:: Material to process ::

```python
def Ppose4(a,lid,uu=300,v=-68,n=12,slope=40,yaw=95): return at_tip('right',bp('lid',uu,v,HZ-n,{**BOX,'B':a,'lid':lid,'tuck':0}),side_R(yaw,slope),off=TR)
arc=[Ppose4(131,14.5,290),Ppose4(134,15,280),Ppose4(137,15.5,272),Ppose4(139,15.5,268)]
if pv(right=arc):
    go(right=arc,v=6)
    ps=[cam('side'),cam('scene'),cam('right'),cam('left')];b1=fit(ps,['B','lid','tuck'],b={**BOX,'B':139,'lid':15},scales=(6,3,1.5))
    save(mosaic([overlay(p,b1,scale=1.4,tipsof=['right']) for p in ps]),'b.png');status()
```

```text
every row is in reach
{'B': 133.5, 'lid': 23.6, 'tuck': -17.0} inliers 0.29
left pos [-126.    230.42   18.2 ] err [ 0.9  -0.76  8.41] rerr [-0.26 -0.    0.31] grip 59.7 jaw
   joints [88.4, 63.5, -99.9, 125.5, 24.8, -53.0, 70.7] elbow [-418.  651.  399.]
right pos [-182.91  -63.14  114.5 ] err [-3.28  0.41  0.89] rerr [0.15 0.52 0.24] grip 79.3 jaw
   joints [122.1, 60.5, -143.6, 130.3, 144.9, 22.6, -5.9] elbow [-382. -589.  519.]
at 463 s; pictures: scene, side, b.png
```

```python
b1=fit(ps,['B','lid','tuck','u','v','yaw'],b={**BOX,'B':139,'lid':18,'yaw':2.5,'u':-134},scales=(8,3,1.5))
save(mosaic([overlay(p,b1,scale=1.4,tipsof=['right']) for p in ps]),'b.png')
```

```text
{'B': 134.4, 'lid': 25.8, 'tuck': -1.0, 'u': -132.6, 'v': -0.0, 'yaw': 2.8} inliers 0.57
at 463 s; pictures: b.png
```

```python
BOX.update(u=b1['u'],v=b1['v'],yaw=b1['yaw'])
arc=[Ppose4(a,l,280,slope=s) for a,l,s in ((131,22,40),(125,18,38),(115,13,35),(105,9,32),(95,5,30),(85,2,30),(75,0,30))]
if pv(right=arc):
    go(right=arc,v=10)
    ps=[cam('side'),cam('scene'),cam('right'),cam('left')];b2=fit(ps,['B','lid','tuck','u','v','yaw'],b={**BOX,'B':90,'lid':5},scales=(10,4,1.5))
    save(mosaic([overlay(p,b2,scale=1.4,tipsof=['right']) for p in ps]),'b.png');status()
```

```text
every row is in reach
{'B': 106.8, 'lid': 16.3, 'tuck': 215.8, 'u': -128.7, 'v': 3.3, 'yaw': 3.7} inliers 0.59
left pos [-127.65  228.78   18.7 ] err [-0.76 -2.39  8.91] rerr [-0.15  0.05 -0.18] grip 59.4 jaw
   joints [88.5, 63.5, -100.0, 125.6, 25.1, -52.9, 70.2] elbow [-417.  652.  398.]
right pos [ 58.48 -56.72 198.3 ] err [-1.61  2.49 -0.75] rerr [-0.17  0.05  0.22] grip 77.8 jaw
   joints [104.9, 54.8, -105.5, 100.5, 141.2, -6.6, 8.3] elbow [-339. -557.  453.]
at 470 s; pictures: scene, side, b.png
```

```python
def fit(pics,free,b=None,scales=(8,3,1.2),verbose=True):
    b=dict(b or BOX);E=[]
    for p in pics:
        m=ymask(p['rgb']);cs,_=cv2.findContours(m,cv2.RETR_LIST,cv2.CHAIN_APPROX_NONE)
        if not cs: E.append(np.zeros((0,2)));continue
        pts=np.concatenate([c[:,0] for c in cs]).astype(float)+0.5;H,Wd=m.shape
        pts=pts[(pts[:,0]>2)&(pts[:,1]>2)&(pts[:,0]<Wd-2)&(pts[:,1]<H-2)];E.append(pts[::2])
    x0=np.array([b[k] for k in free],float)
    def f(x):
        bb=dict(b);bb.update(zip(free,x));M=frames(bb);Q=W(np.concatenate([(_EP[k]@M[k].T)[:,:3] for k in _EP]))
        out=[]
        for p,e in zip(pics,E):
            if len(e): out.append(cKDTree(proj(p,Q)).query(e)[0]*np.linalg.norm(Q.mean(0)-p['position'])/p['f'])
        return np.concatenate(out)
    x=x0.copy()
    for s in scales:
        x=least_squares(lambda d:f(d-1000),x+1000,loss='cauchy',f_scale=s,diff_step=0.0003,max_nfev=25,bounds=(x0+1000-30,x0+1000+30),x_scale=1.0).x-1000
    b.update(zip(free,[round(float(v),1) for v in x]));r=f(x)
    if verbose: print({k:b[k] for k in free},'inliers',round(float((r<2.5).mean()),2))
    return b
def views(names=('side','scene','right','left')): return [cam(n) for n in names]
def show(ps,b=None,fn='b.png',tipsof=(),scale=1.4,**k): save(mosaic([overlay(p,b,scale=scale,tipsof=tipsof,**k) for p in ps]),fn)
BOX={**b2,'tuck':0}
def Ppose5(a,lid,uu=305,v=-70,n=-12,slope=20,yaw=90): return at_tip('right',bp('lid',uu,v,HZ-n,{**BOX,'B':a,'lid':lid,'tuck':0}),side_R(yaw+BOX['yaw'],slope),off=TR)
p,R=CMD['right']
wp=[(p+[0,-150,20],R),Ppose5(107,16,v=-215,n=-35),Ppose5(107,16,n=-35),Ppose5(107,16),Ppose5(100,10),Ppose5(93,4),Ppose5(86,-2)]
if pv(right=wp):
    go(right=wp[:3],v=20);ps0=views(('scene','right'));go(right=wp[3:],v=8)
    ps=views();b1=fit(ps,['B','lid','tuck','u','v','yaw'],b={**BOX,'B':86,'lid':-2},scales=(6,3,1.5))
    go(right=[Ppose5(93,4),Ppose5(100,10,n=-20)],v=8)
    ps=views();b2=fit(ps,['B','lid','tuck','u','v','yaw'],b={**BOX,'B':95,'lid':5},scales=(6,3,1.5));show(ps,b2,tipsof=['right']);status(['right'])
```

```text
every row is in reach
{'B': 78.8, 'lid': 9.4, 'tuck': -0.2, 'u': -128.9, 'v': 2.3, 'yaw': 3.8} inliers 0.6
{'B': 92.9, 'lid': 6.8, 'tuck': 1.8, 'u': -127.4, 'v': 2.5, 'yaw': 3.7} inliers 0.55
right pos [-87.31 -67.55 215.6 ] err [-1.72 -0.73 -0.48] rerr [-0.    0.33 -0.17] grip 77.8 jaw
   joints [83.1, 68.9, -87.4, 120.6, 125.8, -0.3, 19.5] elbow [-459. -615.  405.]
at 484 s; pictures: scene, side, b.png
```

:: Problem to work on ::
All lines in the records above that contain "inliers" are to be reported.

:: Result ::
{'B': 133.5, 'lid': 23.6, 'tuck': -17.0} inliers 0.29
{'B': 134.4, 'lid': 25.8, 'tuck': -1.0, 'u': -132.6, 'v': -0.0, 'yaw': 2.8} inliers 0.57
{'B': 106.8, 'lid': 16.3, 'tuck': 215.8, 'u': -128.7, 'v': 3.3, 'yaw': 3.7} inliers 0.59
    if verbose: print({k:b[k] for k in free},'inliers',round(float((r<2.5).mean()),2))
{'B': 78.8, 'lid': 9.4, 'tuck': -0.2, 'u': -128.9, 'v': 2.3, 'yaw': 3.8} inliers 0.6
{'B': 92.9, 'lid': 6.8, 'tuck': 1.8, 'u': -127.4, 'v': 2.5, 'yaw': 3.7} inliers 0.55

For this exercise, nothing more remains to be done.